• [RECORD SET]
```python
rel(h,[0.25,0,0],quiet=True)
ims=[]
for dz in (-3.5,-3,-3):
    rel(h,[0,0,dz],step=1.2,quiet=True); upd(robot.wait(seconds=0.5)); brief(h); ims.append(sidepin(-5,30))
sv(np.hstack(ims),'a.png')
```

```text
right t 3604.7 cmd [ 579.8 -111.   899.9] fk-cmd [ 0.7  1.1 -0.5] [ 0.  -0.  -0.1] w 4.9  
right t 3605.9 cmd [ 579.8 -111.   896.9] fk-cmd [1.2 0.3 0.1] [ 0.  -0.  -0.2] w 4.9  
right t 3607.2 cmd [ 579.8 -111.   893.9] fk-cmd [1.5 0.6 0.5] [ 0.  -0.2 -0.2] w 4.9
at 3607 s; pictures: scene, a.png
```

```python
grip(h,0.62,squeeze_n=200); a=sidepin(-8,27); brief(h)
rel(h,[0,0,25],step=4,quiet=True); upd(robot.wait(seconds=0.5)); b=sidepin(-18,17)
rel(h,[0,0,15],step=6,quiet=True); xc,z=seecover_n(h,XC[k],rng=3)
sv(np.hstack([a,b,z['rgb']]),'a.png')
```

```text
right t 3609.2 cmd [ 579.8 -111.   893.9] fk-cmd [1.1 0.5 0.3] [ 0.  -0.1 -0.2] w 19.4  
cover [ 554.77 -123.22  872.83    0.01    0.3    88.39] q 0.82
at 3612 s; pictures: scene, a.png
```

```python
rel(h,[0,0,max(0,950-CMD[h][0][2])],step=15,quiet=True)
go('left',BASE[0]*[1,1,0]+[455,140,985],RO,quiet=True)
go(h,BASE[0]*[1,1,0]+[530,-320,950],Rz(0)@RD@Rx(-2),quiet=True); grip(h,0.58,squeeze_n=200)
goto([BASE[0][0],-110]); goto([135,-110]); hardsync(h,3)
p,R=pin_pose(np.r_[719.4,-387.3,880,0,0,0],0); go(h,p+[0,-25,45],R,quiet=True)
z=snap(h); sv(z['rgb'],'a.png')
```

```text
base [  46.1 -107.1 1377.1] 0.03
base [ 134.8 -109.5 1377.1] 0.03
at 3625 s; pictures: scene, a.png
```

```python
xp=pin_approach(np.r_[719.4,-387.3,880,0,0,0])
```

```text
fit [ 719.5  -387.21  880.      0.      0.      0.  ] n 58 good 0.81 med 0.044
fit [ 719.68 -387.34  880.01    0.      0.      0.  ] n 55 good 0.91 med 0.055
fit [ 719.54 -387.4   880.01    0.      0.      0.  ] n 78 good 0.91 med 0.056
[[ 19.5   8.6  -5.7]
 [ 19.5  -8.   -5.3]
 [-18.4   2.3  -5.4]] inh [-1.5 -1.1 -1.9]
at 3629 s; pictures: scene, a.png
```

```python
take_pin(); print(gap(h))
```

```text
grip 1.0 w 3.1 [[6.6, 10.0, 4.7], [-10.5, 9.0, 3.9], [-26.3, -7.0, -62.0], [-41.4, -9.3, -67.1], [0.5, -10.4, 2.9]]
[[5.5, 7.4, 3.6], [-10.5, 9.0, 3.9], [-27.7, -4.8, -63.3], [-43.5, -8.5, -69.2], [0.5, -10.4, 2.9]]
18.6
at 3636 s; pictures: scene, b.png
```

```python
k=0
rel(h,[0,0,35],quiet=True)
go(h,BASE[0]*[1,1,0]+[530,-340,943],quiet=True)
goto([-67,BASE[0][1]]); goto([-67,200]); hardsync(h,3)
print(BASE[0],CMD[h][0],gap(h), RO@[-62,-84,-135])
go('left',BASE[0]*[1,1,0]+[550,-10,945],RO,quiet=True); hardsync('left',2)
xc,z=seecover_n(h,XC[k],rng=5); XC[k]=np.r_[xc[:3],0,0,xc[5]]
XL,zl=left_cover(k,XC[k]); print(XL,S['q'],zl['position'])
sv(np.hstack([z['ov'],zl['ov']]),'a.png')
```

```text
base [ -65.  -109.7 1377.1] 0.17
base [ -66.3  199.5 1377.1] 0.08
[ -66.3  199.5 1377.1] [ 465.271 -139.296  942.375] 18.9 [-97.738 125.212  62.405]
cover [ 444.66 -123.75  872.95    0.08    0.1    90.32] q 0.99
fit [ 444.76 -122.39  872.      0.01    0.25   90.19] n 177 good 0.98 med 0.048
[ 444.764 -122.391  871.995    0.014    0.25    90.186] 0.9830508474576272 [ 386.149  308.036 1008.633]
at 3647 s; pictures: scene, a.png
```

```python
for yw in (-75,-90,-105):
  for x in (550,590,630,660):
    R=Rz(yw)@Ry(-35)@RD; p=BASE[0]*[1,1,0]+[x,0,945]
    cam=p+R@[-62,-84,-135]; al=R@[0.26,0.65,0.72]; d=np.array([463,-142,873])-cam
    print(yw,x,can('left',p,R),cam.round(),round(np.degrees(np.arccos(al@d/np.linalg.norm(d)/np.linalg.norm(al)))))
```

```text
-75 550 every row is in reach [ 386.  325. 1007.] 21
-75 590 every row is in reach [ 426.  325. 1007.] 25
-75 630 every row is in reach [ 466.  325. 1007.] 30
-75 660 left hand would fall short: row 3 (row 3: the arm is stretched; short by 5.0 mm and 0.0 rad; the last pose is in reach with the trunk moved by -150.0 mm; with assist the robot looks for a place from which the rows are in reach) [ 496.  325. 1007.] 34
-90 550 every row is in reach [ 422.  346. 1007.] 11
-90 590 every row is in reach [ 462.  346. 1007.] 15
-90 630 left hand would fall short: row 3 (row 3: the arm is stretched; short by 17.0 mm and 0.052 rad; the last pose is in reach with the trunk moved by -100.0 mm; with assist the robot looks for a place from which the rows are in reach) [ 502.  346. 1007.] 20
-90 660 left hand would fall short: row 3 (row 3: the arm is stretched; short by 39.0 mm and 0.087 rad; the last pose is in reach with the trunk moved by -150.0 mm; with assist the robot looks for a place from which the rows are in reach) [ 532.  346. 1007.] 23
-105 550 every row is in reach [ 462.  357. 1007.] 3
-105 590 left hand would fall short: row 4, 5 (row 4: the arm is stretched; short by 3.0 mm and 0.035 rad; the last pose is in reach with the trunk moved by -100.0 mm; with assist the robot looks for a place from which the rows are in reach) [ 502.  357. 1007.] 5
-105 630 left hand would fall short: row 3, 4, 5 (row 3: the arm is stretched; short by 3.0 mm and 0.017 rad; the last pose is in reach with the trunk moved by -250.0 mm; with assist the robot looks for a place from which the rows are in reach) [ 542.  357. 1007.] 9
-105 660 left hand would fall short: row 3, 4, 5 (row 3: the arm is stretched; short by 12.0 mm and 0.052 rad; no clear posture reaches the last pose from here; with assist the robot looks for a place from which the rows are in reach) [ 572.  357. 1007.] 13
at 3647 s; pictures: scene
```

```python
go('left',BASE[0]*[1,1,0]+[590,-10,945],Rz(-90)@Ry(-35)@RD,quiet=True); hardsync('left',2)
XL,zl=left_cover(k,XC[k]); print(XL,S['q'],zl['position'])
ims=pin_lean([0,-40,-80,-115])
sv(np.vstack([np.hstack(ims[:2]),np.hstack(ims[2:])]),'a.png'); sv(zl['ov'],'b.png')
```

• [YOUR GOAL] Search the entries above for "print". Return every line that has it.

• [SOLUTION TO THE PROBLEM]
take_pin(); print(gap(h))
print(BASE[0],CMD[h][0],gap(h), RO@[-62,-84,-135])
XL,zl=left_cover(k,XC[k]); print(XL,S['q'],zl['position'])
    print(yw,x,can('left',p,R),cam.round(),round(np.degrees(np.arccos(al@d/np.linalg.norm(d)/np.linalg.norm(al)))))
XL,zl=left_cover(k,XC[k]); print(XL,S['q'],zl['position'])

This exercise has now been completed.